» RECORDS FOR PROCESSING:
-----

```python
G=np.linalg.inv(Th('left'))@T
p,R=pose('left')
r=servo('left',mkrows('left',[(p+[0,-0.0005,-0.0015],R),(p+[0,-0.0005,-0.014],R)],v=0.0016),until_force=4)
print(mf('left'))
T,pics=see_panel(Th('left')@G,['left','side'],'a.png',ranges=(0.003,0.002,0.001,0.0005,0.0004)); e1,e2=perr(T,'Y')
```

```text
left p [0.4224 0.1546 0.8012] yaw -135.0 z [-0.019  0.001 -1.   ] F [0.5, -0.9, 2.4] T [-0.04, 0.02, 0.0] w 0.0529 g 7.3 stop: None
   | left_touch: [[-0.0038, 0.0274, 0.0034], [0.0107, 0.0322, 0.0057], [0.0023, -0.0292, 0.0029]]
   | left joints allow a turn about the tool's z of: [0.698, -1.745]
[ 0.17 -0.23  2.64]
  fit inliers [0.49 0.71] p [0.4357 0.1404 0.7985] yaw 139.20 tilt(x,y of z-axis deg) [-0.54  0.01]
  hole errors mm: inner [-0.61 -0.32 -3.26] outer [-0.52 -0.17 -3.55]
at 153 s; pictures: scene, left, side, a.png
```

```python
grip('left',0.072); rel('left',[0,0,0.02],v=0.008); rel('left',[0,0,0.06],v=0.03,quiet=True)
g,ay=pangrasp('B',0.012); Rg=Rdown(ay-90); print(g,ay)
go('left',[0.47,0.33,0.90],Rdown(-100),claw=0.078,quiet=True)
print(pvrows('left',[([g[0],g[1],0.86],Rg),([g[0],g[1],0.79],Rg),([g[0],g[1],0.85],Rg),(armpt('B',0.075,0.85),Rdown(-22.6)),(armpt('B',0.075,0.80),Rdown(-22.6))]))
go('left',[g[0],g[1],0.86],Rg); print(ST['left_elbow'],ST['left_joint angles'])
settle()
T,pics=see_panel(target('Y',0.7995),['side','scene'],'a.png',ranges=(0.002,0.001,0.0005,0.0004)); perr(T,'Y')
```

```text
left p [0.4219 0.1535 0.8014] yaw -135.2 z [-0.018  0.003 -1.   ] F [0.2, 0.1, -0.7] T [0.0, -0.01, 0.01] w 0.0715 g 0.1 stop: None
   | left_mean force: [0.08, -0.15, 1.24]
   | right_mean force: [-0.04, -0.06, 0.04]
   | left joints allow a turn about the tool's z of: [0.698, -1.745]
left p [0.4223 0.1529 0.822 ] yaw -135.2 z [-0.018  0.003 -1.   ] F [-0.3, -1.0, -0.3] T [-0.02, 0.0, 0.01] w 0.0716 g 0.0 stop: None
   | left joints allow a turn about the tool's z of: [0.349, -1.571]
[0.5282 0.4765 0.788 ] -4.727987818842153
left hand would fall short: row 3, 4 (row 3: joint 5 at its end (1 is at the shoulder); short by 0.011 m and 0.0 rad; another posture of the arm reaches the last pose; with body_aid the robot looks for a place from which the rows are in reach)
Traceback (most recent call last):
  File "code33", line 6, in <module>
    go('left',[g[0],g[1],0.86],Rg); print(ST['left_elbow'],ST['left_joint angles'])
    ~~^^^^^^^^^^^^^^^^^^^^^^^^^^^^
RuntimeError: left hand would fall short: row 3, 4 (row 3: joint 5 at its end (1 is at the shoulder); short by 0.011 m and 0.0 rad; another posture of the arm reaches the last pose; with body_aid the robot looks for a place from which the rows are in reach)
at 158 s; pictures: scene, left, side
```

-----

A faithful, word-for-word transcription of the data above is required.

```python
G=np.linalg.inv(Th('left'))@T
p,R=pose('left')
r=servo('left',mkrows('left',[(p+[0,-0.0005,-0.0015],R),(p+[0,-0.0005,-0.014],R)],v=0.0016),until_force=4)
print(mf('left'))
T,pics=see_panel(Th('left')@G,['left','side'],'a.png',ranges=(0.003,0.002,0.001,0.0005,0.0004)); e1,e2=perr(T,'Y')
```

```text
left p [0.4224 0.1546 0.8012] yaw -135.0 z [-0.019  0.001 -1.   ] F [0.5, -0.9, 2.4] T [-0.04, 0.02, 0.0] w 0.0529 g 7.3 stop: None
   | left_touch: [[-0.0038, 0.0274, 0.0034], [0.0107, 0.0322, 0.0057], [0.0023, -0.0292, 0.0029]]
   | left joints allow a turn about the tool's z of: [0.698, -1.745]
[ 0.17 -0.23  2.64]
  fit inliers [0.49 0.71] p [0.4357 0.1404 0.7985] yaw 139.20 tilt(x,y of z-axis deg) [-0.54  0.01]
  hole errors mm: inner [-0.61 -0.32 -3.26] outer [-0.52 -0.17 -3.55]
at 153 s; pictures: scene, left, side, a.png
```

```python
grip('left',0.072); rel('left',[0,0,0.02],v=0.008); rel('left',[0,0,0.06],v=0.03,quiet=True)
g,ay=pangrasp('B',0.012); Rg=Rdown(ay-90); print(g,ay)
go('left',[0.47,0.33,0.90],Rdown(-100),claw=0.078,quiet=True)
print(pvrows('left',[([g[0],g[1],0.86],Rg),([g[0],g[1],0.79],Rg),([g[0],g[1],0.85],Rg),(armpt('B',0.075,0.85),Rdown(-22.6)),(armpt('B',0.075,0.80),Rdown(-22.6))]))
go('left',[g[0],g[1],0.86],Rg); print(ST['left_elbow'],ST['left_joint angles'])
settle()
T,pics=see_panel(target('Y',0.7995),['side','scene'],'a.png',ranges=(0.002,0.001,0.0005,0.0004)); perr(T,'Y')
```

```text
left p [0.4219 0.1535 0.8014] yaw -135.2 z [-0.018  0.003 -1.   ] F [0.2, 0.1, -0.7] T [0.0, -0.01, 0.01] w 0.0715 g 0.1 stop: None
   | left_mean force: [0.08, -0.15, 1.24]
   | right_mean force: [-0.04, -0.06, 0.04]
   | left joints allow a turn about the tool's z of: [0.698, -1.745]
left p [0.4223 0.1529 0.822 ] yaw -135.2 z [-0.018  0.003 -1.   ] F [-0.3, -1.0, -0.3] T [-0.02, 0.0, 0.01] w 0.0716 g 0.0 stop: None
   | left joints allow a turn about the tool's z of: [0.349, -1.571]
[0.5282 0.4765 0.788 ] -4.727987818842153
left hand would fall short: row 3, 4 (row 3: joint 5 at its end (1 is at the shoulder); short by 0.011 m and 0.0 rad; another posture of the arm reaches the last pose; with body_aid the robot looks for a place from which the rows are in reach)
Traceback (most recent call last):
  File "code33", line 6, in <module>
    go('left',[g[0],g[1],0.86],Rg); print(ST['left_elbow'],ST['left_joint angles'])
    ~~^^^^^^^^^^^^^^^^^^^^^^^^^^^^
RuntimeError: left hand would fall short: row 3, 4 (row 3: joint 5 at its end (1 is at the shoulder); short by 0.011 m and 0.0 rad; another posture of the arm reaches the last pose; with body_aid the robot looks for a place from which the rows are in reach)
at 158 s; pictures: scene, left, side
```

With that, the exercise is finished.